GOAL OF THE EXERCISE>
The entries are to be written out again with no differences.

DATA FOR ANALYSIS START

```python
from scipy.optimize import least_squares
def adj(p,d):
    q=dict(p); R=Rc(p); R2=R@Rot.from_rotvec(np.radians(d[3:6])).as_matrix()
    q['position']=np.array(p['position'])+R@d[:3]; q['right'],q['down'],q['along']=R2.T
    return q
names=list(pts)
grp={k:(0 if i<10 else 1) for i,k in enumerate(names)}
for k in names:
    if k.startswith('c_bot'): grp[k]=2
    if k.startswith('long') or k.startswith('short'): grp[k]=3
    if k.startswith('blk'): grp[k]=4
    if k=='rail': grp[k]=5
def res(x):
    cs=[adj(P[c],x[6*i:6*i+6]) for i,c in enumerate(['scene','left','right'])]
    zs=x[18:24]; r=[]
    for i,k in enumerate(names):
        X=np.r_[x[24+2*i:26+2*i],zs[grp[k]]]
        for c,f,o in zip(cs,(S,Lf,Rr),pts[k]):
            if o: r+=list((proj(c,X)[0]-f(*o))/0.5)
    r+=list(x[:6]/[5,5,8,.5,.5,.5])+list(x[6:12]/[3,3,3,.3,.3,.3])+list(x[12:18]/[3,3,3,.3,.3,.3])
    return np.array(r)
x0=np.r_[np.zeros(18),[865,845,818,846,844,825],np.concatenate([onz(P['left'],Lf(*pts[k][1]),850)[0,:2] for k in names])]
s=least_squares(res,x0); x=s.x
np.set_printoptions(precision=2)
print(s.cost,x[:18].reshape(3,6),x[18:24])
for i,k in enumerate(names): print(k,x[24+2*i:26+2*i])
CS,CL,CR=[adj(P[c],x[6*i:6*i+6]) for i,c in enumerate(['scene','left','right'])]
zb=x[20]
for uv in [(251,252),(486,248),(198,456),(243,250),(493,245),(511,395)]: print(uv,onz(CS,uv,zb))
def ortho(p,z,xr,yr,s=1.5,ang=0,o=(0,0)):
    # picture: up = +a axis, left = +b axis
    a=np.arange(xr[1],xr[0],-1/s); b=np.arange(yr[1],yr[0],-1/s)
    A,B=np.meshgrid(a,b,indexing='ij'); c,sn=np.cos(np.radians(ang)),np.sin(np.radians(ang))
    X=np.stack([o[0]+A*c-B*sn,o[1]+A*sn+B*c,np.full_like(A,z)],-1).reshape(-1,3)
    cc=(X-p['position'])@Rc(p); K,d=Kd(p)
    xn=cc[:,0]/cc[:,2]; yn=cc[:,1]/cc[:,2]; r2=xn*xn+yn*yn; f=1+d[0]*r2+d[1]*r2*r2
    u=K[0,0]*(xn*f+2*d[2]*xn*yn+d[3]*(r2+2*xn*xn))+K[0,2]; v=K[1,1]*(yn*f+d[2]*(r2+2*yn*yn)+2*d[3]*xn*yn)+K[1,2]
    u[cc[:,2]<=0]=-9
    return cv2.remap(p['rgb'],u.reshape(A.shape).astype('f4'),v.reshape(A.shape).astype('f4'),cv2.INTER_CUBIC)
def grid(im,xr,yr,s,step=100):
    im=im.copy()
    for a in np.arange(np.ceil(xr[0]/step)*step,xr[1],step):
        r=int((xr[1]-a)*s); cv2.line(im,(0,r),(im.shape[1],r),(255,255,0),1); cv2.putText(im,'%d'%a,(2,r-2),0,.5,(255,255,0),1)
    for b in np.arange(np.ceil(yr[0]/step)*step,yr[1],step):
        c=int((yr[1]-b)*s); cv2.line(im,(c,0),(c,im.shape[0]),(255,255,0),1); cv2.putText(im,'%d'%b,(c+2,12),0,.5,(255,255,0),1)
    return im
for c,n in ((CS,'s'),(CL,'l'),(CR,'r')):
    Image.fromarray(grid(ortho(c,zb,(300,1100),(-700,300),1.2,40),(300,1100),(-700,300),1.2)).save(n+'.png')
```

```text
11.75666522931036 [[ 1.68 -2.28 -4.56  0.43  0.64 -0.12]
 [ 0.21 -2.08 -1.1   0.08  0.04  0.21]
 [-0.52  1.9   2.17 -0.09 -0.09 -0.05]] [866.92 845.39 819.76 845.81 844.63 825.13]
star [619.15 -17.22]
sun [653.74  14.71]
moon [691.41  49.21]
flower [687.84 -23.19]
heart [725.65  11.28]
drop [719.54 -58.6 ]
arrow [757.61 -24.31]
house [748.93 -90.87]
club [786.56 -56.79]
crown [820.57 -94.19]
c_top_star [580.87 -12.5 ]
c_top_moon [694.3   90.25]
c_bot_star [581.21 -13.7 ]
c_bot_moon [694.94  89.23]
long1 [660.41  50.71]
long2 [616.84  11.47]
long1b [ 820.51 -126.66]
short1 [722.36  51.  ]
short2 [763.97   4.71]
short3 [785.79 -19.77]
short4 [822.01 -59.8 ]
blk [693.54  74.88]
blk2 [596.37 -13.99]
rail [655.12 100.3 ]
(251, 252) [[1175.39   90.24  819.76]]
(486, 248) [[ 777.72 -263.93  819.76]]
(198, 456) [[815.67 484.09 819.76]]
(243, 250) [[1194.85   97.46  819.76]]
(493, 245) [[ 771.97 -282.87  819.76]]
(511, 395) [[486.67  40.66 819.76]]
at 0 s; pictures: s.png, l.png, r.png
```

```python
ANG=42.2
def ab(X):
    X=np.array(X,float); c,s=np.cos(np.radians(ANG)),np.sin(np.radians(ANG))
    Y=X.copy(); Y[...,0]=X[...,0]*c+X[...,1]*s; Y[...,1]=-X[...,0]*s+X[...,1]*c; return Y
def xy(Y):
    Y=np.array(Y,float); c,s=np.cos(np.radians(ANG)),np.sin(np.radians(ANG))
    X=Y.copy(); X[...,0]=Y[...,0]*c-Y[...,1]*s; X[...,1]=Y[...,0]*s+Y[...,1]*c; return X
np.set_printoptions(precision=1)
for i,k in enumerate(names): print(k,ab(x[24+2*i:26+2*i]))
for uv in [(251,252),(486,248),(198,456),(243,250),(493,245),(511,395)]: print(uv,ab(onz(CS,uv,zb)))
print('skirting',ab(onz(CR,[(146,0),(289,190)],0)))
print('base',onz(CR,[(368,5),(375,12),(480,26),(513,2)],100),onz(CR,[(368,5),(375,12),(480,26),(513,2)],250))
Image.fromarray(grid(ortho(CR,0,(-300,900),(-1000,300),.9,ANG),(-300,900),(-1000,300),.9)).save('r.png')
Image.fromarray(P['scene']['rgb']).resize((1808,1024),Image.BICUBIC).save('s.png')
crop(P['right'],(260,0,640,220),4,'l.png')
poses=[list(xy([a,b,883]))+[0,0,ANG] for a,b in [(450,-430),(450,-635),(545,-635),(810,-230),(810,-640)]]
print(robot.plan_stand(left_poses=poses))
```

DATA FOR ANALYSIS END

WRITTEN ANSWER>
```python
from scipy.optimize import least_squares
def adj(p,d):
    q=dict(p); R=Rc(p); R2=R@Rot.from_rotvec(np.radians(d[3:6])).as_matrix()
    q['position']=np.array(p['position'])+R@d[:3]; q['right'],q['down'],q['along']=R2.T
    return q
names=list(pts)
grp={k:(0 if i<10 else 1) for i,k in enumerate(names)}
for k in names:
    if k.startswith('c_bot'): grp[k]=2
    if k.startswith('long') or k.startswith('short'): grp[k]=3
    if k.startswith('blk'): grp[k]=4
    if k=='rail': grp[k]=5
def res(x):
    cs=[adj(P[c],x[6*i:6*i+6]) for i,c in enumerate(['scene','left','right'])]
    zs=x[18:24]; r=[]
    for i,k in enumerate(names):
        X=np.r_[x[24+2*i:26+2*i],zs[grp[k]]]
        for c,f,o in zip(cs,(S,Lf,Rr),pts[k]):
            if o: r+=list((proj(c,X)[0]-f(*o))/0.5)
    r+=list(x[:6]/[5,5,8,.5,.5,.5])+list(x[6:12]/[3,3,3,.3,.3,.3])+list(x[12:18]/[3,3,3,.3,.3,.3])
    return np.array(r)
x0=np.r_[np.zeros(18),[865,845,818,846,844,825],np.concatenate([onz(P['left'],Lf(*pts[k][1]),850)[0,:2] for k in names])]
s=least_squares(res,x0); x=s.x
np.set_printoptions(precision=2)
print(s.cost,x[:18].reshape(3,6),x[18:24])
for i,k in enumerate(names): print(k,x[24+2*i:26+2*i])
CS,CL,CR=[adj(P[c],x[6*i:6*i+6]) for i,c in enumerate(['scene','left','right'])]
zb=x[20]
for uv in [(251,252),(486,248),(198,456),(243,250),(493,245),(511,395)]: print(uv,onz(CS,uv,zb))
def ortho(p,z,xr,yr,s=1.5,ang=0,o=(0,0)):
    # picture: up = +a axis, left = +b axis
    a=np.arange(xr[1],xr[0],-1/s); b=np.arange(yr[1],yr[0],-1/s)
    A,B=np.meshgrid(a,b,indexing='ij'); c,sn=np.cos(np.radians(ang)),np.sin(np.radians(ang))
    X=np.stack([o[0]+A*c-B*sn,o[1]+A*sn+B*c,np.full_like(A,z)],-1).reshape(-1,3)
    cc=(X-p['position'])@Rc(p); K,d=Kd(p)
    xn=cc[:,0]/cc[:,2]; yn=cc[:,1]/cc[:,2]; r2=xn*xn+yn*yn; f=1+d[0]*r2+d[1]*r2*r2
    u=K[0,0]*(xn*f+2*d[2]*xn*yn+d[3]*(r2+2*xn*xn))+K[0,2]; v=K[1,1]*(yn*f+d[2]*(r2+2*yn*yn)+2*d[3]*xn*yn)+K[1,2]
    u[cc[:,2]<=0]=-9
    return cv2.remap(p['rgb'],u.reshape(A.shape).astype('f4'),v.reshape(A.shape).astype('f4'),cv2.INTER_CUBIC)
def grid(im,xr,yr,s,step=100):
    im=im.copy()
    for a in np.arange(np.ceil(xr[0]/step)*step,xr[1],step):
        r=int((xr[1]-a)*s); cv2.line(im,(0,r),(im.shape[1],r),(255,255,0),1); cv2.putText(im,'%d'%a,(2,r-2),0,.5,(255,255,0),1)
    for b in np.arange(np.ceil(yr[0]/step)*step,yr[1],step):
        c=int((yr[1]-b)*s); cv2.line(im,(c,0),(c,im.shape[0]),(255,255,0),1); cv2.putText(im,'%d'%b,(c+2,12),0,.5,(255,255,0),1)
    return im
for c,n in ((CS,'s'),(CL,'l'),(CR,'r')):
    Image.fromarray(grid(ortho(c,zb,(300,1100),(-700,300),1.2,40),(300,1100),(-700,300),1.2)).save(n+'.png')
```

```text
11.75666522931036 [[ 1.68 -2.28 -4.56  0.43  0.64 -0.12]
 [ 0.21 -2.08 -1.1   0.08  0.04  0.21]
 [-0.52  1.9   2.17 -0.09 -0.09 -0.05]] [866.92 845.39 819.76 845.81 844.63 825.13]
star [619.15 -17.22]
sun [653.74  14.71]
moon [691.41  49.21]
flower [687.84 -23.19]
heart [725.65  11.28]
drop [719.54 -58.6 ]
arrow [757.61 -24.31]
house [748.93 -90.87]
club [786.56 -56.79]
crown [820.57 -94.19]
c_top_star [580.87 -12.5 ]
c_top_moon [694.3   90.25]
c_bot_star [581.21 -13.7 ]
c_bot_moon [694.94  89.23]
long1 [660.41  50.71]
long2 [616.84  11.47]
long1b [ 820.51 -126.66]
short1 [722.36  51.  ]
short2 [763.97   4.71]
short3 [785.79 -19.77]
short4 [822.01 -59.8 ]
blk [693.54  74.88]
blk2 [596.37 -13.99]
rail [655.12 100.3 ]
(251, 252) [[1175.39   90.24  819.76]]
(486, 248) [[ 777.72 -263.93  819.76]]
(198, 456) [[815.67 484.09 819.76]]
(243, 250) [[1194.85   97.46  819.76]]
(493, 245) [[ 771.97 -282.87  819.76]]
(511, 395) [[486.67  40.66 819.76]]
at 0 s; pictures: s.png, l.png, r.png
```

```python
ANG=42.2
def ab(X):
    X=np.array(X,float); c,s=np.cos(np.radians(ANG)),np.sin(np.radians(ANG))
    Y=X.copy(); Y[...,0]=X[...,0]*c+X[...,1]*s; Y[...,1]=-X[...,0]*s+X[...,1]*c; return Y
def xy(Y):
    Y=np.array(Y,float); c,s=np.cos(np.radians(ANG)),np.sin(np.radians(ANG))
    X=Y.copy(); X[...,0]=Y[...,0]*c-Y[...,1]*s; X[...,1]=Y[...,0]*s+Y[...,1]*c; return X
np.set_printoptions(precision=1)
for i,k in enumerate(names): print(k,ab(x[24+2*i:26+2*i]))
for uv in [(251,252),(486,248),(198,456),(243,250),(493,245),(511,395)]: print(uv,ab(onz(CS,uv,zb)))
print('skirting',ab(onz(CR,[(146,0),(289,190)],0)))
print('base',onz(CR,[(368,5),(375,12),(480,26),(513,2)],100),onz(CR,[(368,5),(375,12),(480,26),(513,2)],250))
Image.fromarray(grid(ortho(CR,0,(-300,900),(-1000,300),.9,ANG),(-300,900),(-1000,300),.9)).save('r.png')
Image.fromarray(P['scene']['rgb']).resize((1808,1024),Image.BICUBIC).save('s.png')
crop(P['right'],(260,0,640,220),4,'l.png')
poses=[list(xy([a,b,883]))+[0,0,ANG] for a,b in [(450,-430),(450,-635),(545,-635),(810,-230),(810,-640)]]
print(robot.plan_stand(left_poses=poses))
```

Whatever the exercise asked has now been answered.